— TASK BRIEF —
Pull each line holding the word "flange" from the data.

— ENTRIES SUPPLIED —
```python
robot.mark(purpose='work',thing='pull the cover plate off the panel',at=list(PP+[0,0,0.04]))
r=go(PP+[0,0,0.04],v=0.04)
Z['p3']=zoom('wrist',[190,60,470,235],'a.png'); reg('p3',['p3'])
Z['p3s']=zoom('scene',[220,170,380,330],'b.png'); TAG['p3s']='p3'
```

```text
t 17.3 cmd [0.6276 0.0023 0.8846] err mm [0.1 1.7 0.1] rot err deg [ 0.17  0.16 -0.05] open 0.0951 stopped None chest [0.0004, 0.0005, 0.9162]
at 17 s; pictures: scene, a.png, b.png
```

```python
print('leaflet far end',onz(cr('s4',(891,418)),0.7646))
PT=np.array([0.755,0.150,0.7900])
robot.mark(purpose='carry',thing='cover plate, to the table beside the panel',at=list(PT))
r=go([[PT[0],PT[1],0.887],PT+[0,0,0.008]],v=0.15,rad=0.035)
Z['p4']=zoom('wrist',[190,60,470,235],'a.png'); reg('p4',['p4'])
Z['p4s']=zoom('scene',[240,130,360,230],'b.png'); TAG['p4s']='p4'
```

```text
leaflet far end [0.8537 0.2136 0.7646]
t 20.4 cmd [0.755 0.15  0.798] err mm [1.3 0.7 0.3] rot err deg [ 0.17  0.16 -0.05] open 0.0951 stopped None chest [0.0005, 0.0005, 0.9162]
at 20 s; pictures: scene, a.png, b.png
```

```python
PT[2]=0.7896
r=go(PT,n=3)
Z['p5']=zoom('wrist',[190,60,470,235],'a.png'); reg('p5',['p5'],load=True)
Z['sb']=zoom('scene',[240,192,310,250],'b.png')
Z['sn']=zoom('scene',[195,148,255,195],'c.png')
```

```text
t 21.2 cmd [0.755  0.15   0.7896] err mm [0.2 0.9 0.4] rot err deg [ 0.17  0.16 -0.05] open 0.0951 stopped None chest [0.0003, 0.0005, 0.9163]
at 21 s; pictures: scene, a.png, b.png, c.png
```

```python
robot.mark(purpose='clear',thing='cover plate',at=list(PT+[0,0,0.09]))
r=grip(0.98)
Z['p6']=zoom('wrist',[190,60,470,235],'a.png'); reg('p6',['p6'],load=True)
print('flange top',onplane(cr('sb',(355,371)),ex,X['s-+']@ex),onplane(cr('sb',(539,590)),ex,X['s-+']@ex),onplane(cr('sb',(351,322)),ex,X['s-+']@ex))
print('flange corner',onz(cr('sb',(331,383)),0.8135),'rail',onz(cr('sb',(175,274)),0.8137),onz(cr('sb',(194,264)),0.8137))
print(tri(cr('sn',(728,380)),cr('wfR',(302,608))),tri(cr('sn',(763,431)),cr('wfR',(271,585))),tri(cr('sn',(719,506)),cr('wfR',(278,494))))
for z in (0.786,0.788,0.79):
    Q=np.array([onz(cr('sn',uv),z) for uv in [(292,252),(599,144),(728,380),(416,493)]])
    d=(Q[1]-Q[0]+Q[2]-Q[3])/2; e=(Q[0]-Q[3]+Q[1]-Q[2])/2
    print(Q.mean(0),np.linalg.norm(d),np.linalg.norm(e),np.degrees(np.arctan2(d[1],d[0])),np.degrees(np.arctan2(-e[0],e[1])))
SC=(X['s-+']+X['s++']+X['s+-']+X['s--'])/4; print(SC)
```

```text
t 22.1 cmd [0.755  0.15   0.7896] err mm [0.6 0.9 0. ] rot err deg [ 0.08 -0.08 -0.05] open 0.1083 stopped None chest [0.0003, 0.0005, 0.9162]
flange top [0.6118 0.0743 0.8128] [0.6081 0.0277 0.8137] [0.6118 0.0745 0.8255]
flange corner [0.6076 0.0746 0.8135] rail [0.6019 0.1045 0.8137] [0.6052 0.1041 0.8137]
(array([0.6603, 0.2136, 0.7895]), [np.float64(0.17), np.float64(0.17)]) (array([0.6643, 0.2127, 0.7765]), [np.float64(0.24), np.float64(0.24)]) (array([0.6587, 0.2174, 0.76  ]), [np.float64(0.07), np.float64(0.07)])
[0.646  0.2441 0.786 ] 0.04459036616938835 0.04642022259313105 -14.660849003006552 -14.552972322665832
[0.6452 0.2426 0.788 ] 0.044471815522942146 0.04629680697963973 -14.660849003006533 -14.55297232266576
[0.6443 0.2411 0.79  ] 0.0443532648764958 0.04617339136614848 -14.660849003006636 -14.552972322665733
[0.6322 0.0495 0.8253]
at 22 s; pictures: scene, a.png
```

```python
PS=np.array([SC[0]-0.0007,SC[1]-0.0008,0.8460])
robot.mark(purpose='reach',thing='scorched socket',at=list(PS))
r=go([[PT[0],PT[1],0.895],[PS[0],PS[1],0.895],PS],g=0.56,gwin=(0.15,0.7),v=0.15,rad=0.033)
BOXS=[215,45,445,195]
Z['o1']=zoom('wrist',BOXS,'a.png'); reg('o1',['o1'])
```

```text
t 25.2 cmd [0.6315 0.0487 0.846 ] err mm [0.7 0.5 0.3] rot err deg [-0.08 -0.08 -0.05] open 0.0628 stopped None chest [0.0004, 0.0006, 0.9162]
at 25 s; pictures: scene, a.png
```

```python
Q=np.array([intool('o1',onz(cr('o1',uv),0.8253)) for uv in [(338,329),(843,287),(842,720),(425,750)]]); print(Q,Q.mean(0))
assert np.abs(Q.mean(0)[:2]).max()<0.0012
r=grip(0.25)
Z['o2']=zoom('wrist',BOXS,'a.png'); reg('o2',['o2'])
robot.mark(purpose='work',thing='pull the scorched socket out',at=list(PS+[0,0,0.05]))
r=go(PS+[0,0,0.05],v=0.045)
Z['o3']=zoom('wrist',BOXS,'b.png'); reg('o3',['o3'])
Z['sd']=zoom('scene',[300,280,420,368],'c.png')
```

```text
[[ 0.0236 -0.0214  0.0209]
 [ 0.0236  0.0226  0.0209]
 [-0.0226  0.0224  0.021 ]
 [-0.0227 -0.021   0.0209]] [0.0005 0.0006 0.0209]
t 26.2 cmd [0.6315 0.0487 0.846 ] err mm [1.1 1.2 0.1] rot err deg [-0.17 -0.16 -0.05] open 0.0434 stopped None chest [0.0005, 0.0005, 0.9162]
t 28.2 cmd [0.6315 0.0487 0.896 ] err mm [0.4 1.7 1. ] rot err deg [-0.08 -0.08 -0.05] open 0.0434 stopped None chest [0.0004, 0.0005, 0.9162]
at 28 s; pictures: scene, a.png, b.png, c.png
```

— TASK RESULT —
print('flange top',onplane(cr('sb',(355,371)),ex,X['s-+']@ex),onplane(cr('sb',(539,590)),ex,X['s-+']@ex),onplane(cr('sb',(351,322)),ex,X['s-+']@ex))
print('flange corner',onz(cr('sb',(331,383)),0.8135),'rail',onz(cr('sb',(175,274)),0.8137),onz(cr('sb',(194,264)),0.8137))
flange top [0.6118 0.0743 0.8128] [0.6081 0.0277 0.8137] [0.6118 0.0745 0.8255]
flange corner [0.6076 0.0746 0.8135] rail [0.6019 0.1045 0.8137] [0.6052 0.1041 0.8137]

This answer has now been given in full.